Questo è il tempo di combattere il virus metro per metro, stando in casa, facendo donazioni o attivandosi per supportare i nostri operatori sanitari e i nostri volontari così come non va aggravato il compito delle forze dell’ordine e di chi deve lavorare per consentire l’approvigionamento alimentare e dei farmaci. Questa mattina abbiamo visto in tanti la nostra bellissima Ostuni su Rai1. Dobbiamo lavorare tutti insieme perché, appena questo incubo sarà finito, si possa ritornare a vederla splendere in tutta la sua bellezza.

Ci sarà bisogno di tutti!”

In mattinata ha parlato il presidente del Villaggio-Sos, Sergio Montanaro, dopo i sei casi di positività nella struttura ostunese:

“Siamo provati dalla notizia dei casi di contagio all’interno del Villaggio SOS di Ostuni, ma possiamo confermare che tutti stanno bene, incluse una bambina e un’operatrice ricoverate a Brindisi.
Il Villaggio SOS di Ostuni consapevole della gravità e dell’eccezionalità della situazione, dall’inizio dell’epidemia, sta seguendo le misure di contenimento del contagio da coronavirus. Proprio questo costante monitoraggio della situazione, ha permesso di intervenire tempestivamente.
Nella tarda serata di venerdì 20 marzo abbiamo avuto notizia della positività al COVI-19 di una nostra educatrice. Immediatamente, sentito il medico competente, è stata posta in quarantena come da indicazioni delle autorità competenti e abbiamo segnalato la circostanza al Dipartimento di Prevenzione e chiesto da subito al Direttore Generale della ASL di Brindisi di effettuare il tampone a tutti i ragazzi ed al personale del Villaggio.
Lunedì 23 marzo sono stati effettuati 18 tamponi i cui esiti sono pervenuti nella serata di sabato 28 marzo.
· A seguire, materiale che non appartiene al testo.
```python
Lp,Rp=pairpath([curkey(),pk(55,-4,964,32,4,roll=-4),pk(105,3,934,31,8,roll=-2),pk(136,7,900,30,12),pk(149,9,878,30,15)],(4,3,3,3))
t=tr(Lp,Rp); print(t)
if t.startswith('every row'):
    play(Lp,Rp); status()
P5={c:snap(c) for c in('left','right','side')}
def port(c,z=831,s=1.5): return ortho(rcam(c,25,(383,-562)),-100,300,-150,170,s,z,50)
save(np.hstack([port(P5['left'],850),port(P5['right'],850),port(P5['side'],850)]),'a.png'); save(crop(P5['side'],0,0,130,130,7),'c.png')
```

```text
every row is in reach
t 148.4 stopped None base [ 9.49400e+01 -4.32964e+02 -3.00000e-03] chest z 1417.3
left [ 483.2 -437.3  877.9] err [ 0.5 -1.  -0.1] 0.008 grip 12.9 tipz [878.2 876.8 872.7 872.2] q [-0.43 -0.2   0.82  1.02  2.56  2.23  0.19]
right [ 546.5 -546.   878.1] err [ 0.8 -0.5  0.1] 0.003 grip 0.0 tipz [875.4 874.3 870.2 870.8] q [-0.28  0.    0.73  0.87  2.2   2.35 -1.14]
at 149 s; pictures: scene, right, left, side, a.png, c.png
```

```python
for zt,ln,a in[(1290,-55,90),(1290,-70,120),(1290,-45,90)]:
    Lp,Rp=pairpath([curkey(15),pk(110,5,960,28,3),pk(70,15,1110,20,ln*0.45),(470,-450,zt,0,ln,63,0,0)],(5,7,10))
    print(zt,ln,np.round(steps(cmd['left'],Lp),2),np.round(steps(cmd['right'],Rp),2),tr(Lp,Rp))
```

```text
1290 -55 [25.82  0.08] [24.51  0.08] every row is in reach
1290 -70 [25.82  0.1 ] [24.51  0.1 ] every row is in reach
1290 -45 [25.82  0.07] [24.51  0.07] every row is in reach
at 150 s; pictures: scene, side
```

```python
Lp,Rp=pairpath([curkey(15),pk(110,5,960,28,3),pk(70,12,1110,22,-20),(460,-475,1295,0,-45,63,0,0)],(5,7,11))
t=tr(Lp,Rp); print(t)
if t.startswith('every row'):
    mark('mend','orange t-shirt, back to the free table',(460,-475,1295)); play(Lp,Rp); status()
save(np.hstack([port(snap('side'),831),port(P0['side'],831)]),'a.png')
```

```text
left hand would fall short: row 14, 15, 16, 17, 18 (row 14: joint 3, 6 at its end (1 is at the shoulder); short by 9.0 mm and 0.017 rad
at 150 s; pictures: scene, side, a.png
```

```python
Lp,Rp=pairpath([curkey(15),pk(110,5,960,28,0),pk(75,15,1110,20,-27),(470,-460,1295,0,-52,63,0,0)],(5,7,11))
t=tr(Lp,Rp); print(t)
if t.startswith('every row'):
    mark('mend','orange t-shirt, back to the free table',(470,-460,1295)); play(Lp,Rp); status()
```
Sono risultati 6 tamponi positivi, ma voglio precisare che tutti i nostri amici, piccoli e grandi, risultati positivi al tampone COVID 19 sono in buone condizioni di salute e non presentano alcuna criticità.
Alla luce di questo risultato in data odierna, 29 marzo, insieme al Direttore, ho richiesto al Direttore Generale dell’ASL di Brindisi l’effettuazione del tampone a tutti i componenti della comunità. Continueremo a seguire tutti i protocolli e le indicazioni che ci verranno indicate dalle autorità sanitarie, così come abbiamo fatto già da fine febbraio seguendo il nostro medico competente (nominato secondo quanto previsto dalla L, 81/08) che ci aveva trasmesso il Vademecum contenente le regole igienico-sanitarie raccomandate dalle autorità competenti.
Io stesso, insieme al Direttore del Villaggio sin dalle prime disposizioni governative abbiamo effettuato incontri con gli educatori ed i ragazzi, in piccolissimi gruppi e con il rispetto delle distanze di sicurezza, per rafforzare la loro attenzione al rispetto delle regole già comunicate. Contemporaneamente, abbiamo disposto la sospensione delle visite e delle uscite dei ragazzi, attuando un isolamento preventivo del Villaggio.
Mi auguro, per la tranquillità di tutti, che, pur comprendendo le attuali difficoltà del sistema sanitario, i tamponi possano essere effettuati a tutti come da nostra richiesta. Abbiamo avuto modo di apprezzare la professionalità e l’abnegazione del personale sanitario che ha prestato la propria opera nei nostri confronti.
Per garantire “la spesa” alla nostra comunità ci siamo rivolti ad un Supermercato di Ostuni che provvede all’approvvigionamento a domicilio 2 volte a settimana. Non stanno mancando, anche in questo particolare momento, gesti di solidarietà da parte della comunità ostunese.
Anche la Associazione Internazionale e Nazionale SOS Villaggi dei Bambini non stanno facendo mancare il loro sostegno. Voglio anche esprimere un grande ringraziamento a tutto il personale del Villaggio che già normalmente svolge la propria attività con straordinaria passione: sta reagendo con un senso di responsabilità e con un impegno quasi stoico per permettere ai nostri ragazzi di vivere nella maggiore serenità possibile queste giornate”.